Start-ups in the car-sharing economy are attracting major investors who believe in their business model. There is, however, one area in which start-ups have not been able to gain traction—insurance. Many tell of cold calling insurance companies; some have reached out to insurance executives via LinkedIn. A few have been successful. For example, Getaround, a car-sharing service, was able to work closely with insurers to secure coverage by delivering a solid risk model. Further, the company is collecting information on its consumers to help start providing the data that insurance companies need to underwrite car-sharing activities. However, success is not the norm.

One major insurer, for example, specifically rewrote its personal auto policies to exclude car-sharing. A company spokesperson for another large insurer stated that, “The owner could put their current coverage for personal use of the vehicle in jeopardy as the act of making the vehicle available for rental purposes could inherently change the risk profile of the vehicle. And, by entering into commercial arrangements with their vehicle, the insured may risk being unable to secure auto coverage from our company in the future.”

Legislators have also gotten into the game. A few states have started to make inroads into the insurance challenge. For example, California and Oregon both state that a personal auto policy cannot be considered commercial, even if the owner participates in car sharing. However, the law also declares that the auto-sharing company, not the owner’s insurer, is responsible for any damage caused during car-sharing activities. In other states, legislation has not been as supportive. For example, New York state issued a cease-and-desist order against RelayRides when its insurance coverage was declared “illegal and inadequate.”

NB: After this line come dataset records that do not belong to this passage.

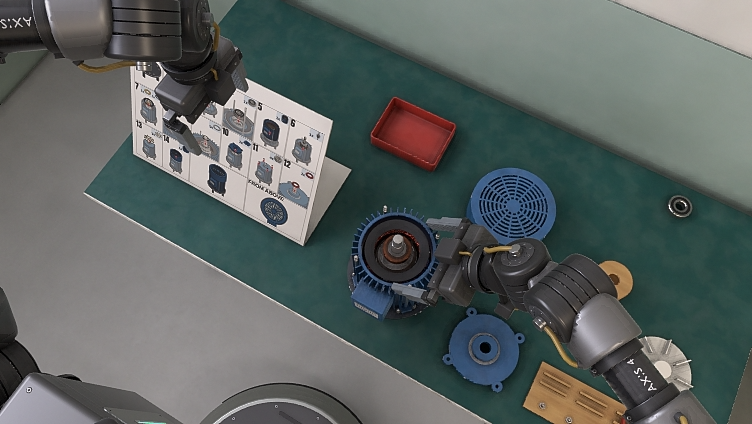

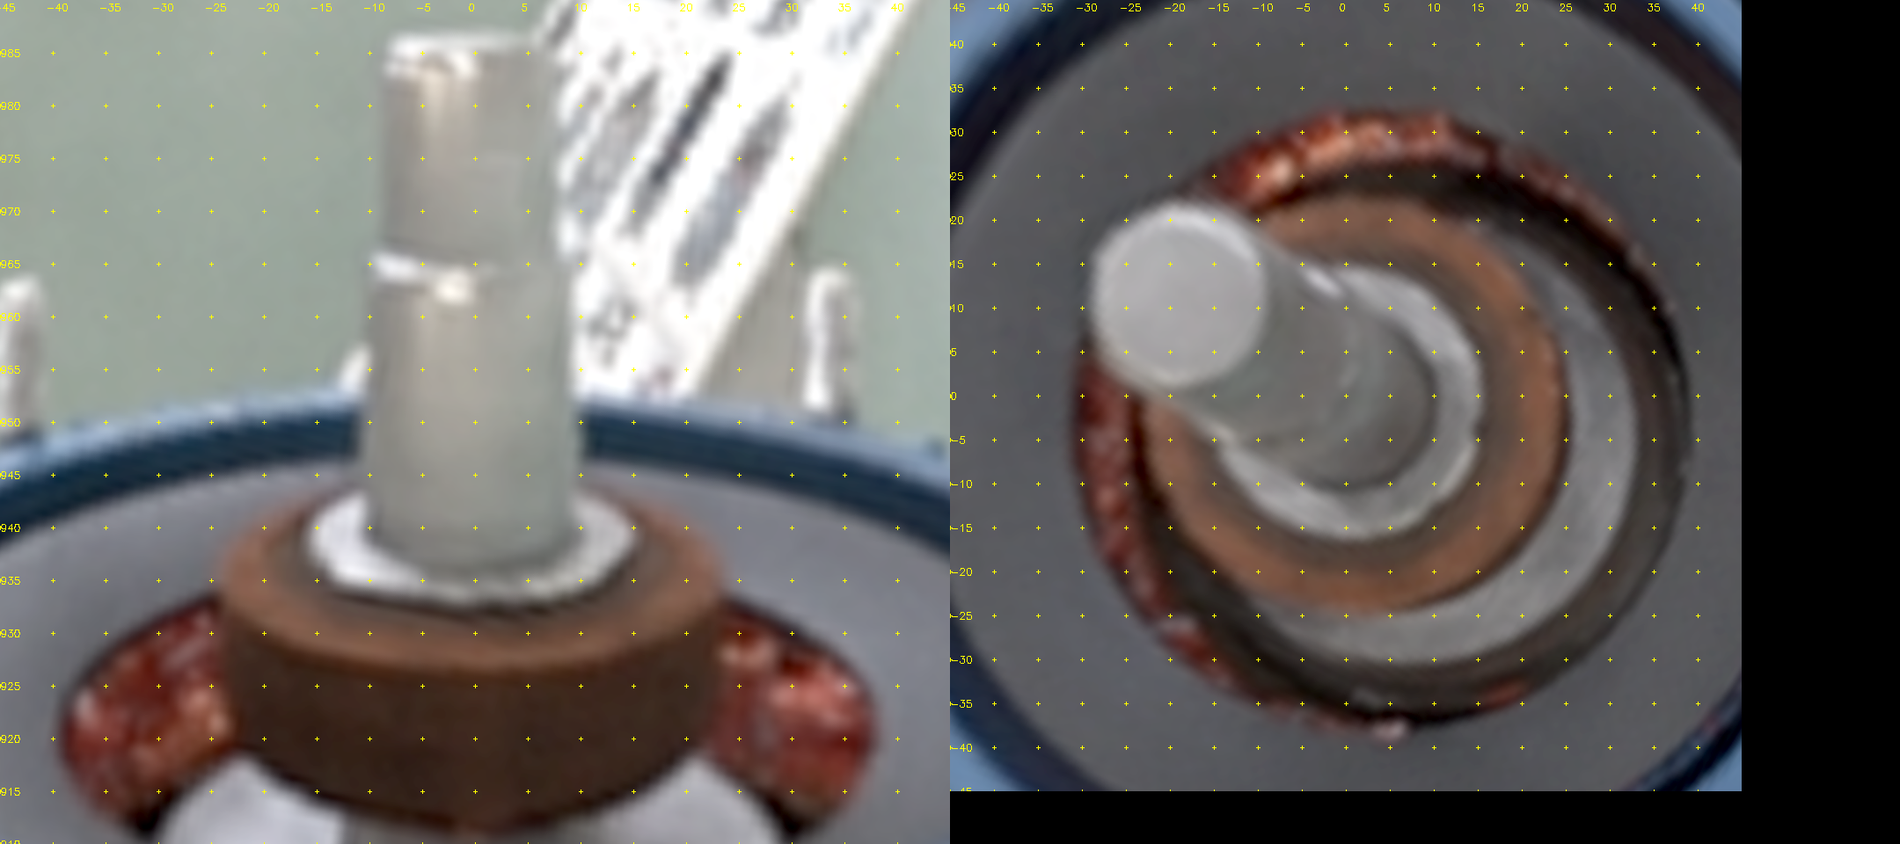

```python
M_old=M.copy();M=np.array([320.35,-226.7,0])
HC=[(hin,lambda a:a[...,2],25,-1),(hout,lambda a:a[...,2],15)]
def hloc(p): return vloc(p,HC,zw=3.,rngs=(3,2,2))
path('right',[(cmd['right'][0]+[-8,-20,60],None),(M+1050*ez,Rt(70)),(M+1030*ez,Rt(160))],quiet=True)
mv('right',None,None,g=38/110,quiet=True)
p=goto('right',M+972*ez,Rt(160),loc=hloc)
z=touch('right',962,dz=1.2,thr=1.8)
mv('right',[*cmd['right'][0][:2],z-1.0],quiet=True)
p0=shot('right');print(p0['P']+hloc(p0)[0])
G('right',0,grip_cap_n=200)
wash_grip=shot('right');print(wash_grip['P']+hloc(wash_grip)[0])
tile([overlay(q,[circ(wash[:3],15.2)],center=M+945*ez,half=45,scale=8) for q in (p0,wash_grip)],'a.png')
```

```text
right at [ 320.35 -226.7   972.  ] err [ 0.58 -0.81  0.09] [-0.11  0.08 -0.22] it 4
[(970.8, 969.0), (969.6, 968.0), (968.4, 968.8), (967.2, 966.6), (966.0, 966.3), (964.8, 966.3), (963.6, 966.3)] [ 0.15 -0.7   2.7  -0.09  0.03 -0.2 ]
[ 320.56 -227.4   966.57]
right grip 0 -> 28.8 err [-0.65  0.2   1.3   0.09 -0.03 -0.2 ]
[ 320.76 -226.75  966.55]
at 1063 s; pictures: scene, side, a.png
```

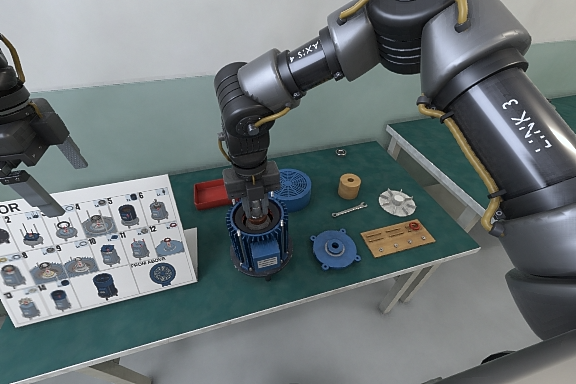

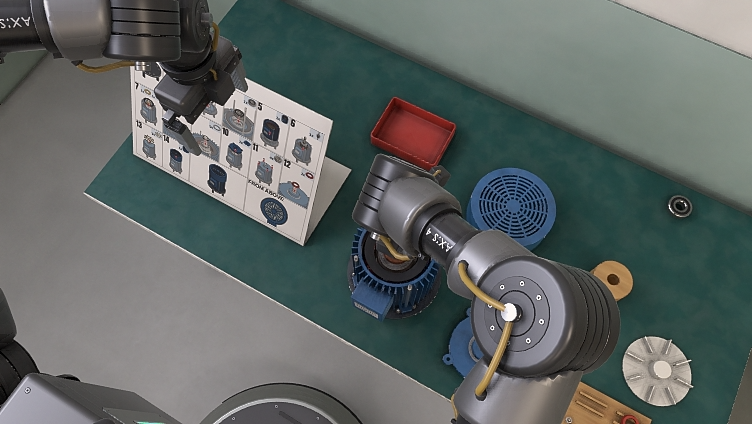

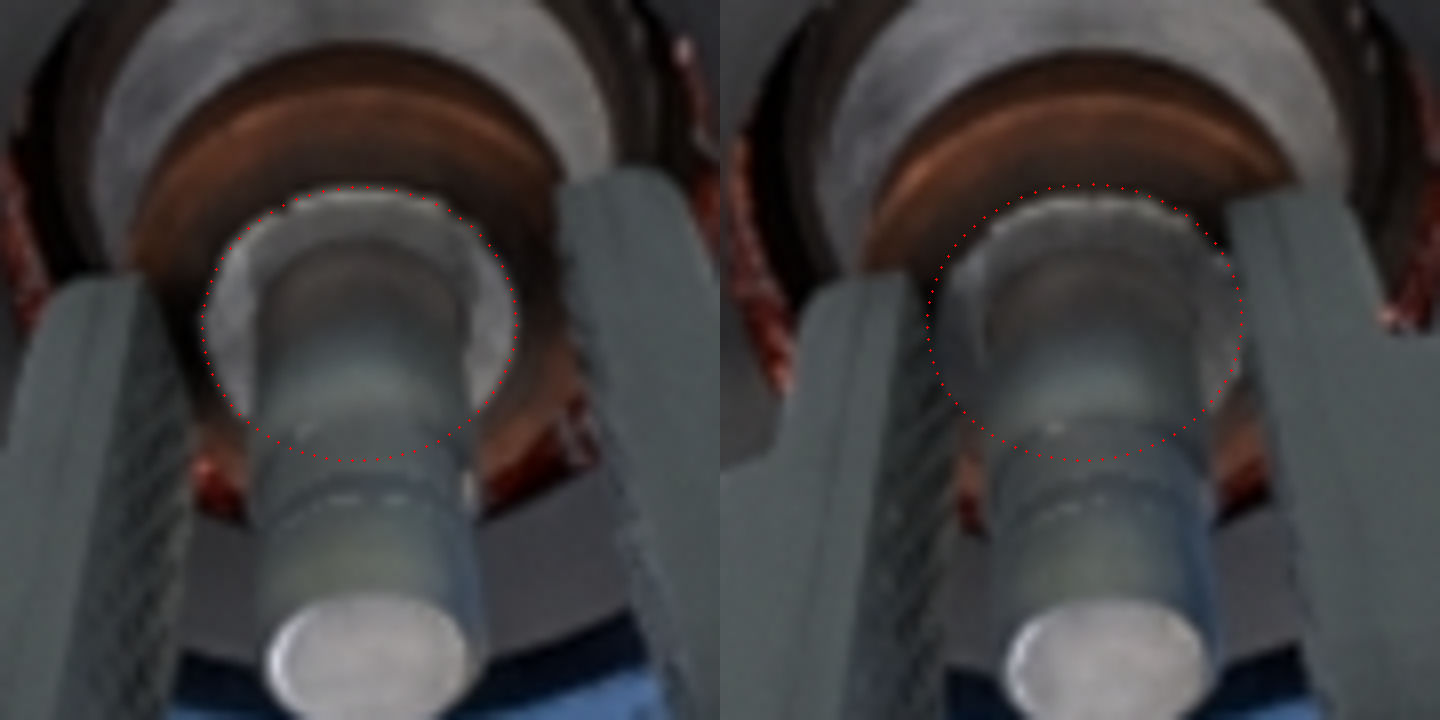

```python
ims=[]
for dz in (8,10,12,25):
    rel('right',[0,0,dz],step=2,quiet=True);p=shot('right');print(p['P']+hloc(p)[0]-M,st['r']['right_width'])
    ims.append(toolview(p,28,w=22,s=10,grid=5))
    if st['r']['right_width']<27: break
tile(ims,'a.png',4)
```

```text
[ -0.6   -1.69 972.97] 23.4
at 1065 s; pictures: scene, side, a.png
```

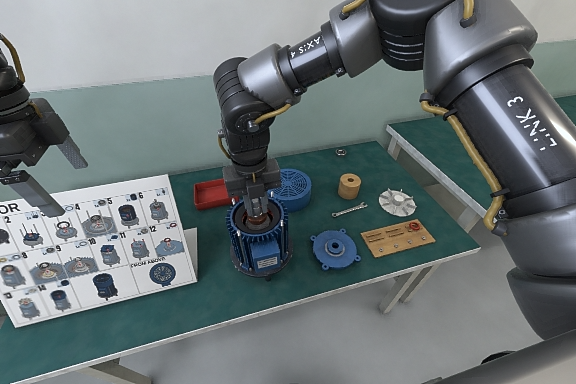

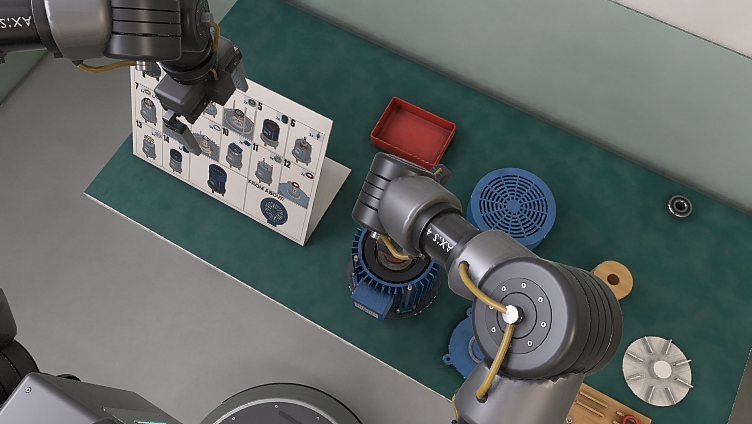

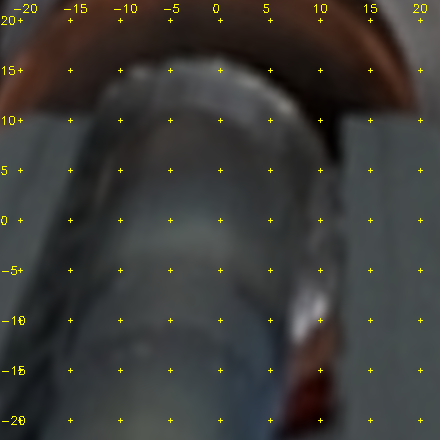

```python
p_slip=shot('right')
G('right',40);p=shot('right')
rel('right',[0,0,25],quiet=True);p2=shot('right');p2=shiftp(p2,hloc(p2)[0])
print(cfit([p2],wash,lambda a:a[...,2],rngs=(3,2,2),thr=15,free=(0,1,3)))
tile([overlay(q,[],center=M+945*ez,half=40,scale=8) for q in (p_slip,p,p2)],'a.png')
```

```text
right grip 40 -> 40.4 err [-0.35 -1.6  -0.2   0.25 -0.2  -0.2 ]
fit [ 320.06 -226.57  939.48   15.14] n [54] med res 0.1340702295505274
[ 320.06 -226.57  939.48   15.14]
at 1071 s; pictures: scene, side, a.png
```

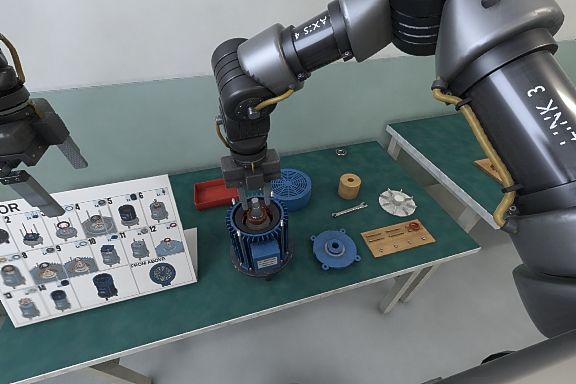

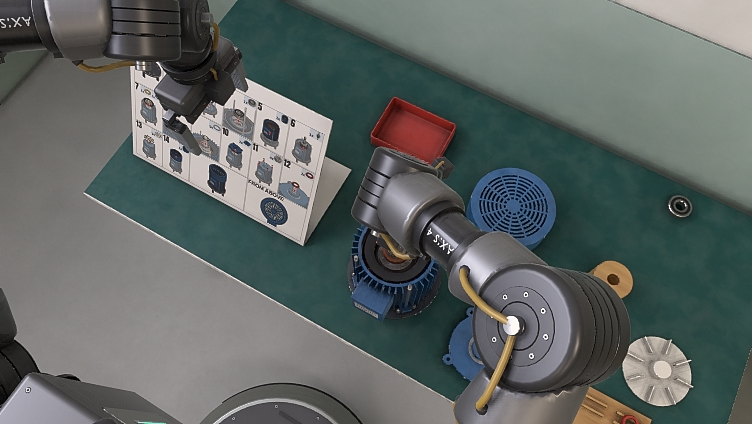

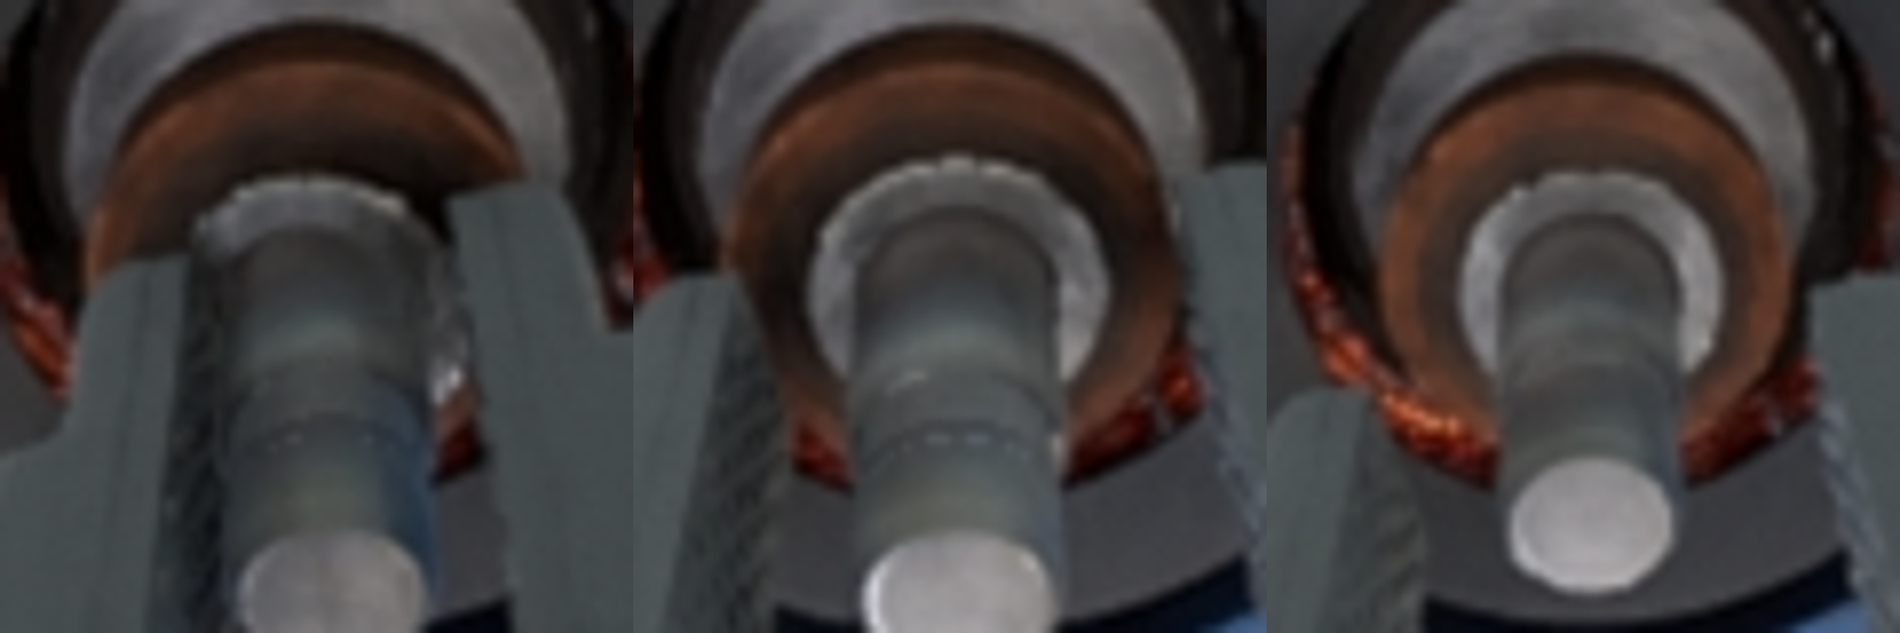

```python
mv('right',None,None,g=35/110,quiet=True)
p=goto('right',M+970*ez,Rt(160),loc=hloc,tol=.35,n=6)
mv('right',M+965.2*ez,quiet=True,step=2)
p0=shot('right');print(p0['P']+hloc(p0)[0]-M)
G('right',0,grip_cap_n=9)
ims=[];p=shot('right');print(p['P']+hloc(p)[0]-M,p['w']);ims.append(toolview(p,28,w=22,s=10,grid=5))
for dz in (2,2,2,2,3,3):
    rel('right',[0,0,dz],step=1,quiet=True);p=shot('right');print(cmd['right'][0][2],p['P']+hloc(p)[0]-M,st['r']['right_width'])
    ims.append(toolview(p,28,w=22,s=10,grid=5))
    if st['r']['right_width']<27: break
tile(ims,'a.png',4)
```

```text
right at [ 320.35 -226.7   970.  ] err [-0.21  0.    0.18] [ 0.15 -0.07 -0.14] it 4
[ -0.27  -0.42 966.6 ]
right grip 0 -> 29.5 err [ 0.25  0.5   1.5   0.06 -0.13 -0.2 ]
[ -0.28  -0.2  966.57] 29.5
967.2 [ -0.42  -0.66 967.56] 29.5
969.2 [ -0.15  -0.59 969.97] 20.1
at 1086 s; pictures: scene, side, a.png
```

A few innovative companies are experimenting with different insurance models. MetroMile, for example, lets drivers pay for insurance by the mile. Drivers simply plug a device, called the Metranome, into the car’s onboard diagnostic switch to count miles driven. A UK-based company, jFloat, allows consumers to buy into a “collaborative consumption self-insured pool” through the Web. A reinsurer backs the pool when claims reach over the maximum amount. While these particular models do not directly apply to the car-sharing business today, they are heading in the right direction. It’s companies like these that are thinking about how to combine insurance with emerging technologies that may provide a disruptive insurance model for the sharing economy.

In the meantime, car-sharing enthusiasts are not idly sitting by waiting for insurance companies to respond. Instead, they have been reaching out to insurers and legislators to help them better understand the business and risk models. The goal is to provide insight into the needs of the car-sharing market and work with insurers and legislators to develop solutions. While it is to be expected that companies like RelayRides and Getaround would be proactive, a new consumers group has also emerged. Called Peers, it represents the renters’ side of the equation, advocating for their needs and their protection. Even universities are getting into the mix to help create solutions. For example, the University of California at Berkeley’s Transportation Sustainability Research Center regularly publishes a report on the auto-sharing industry. Its conference on the topic will host a session on “Insuring Shared-Use Mobility Services.”

Investors, consumers, governments and legislative bodies are all weighing in on the car-sharing market. The only industry that has remained relatively silent is insurance.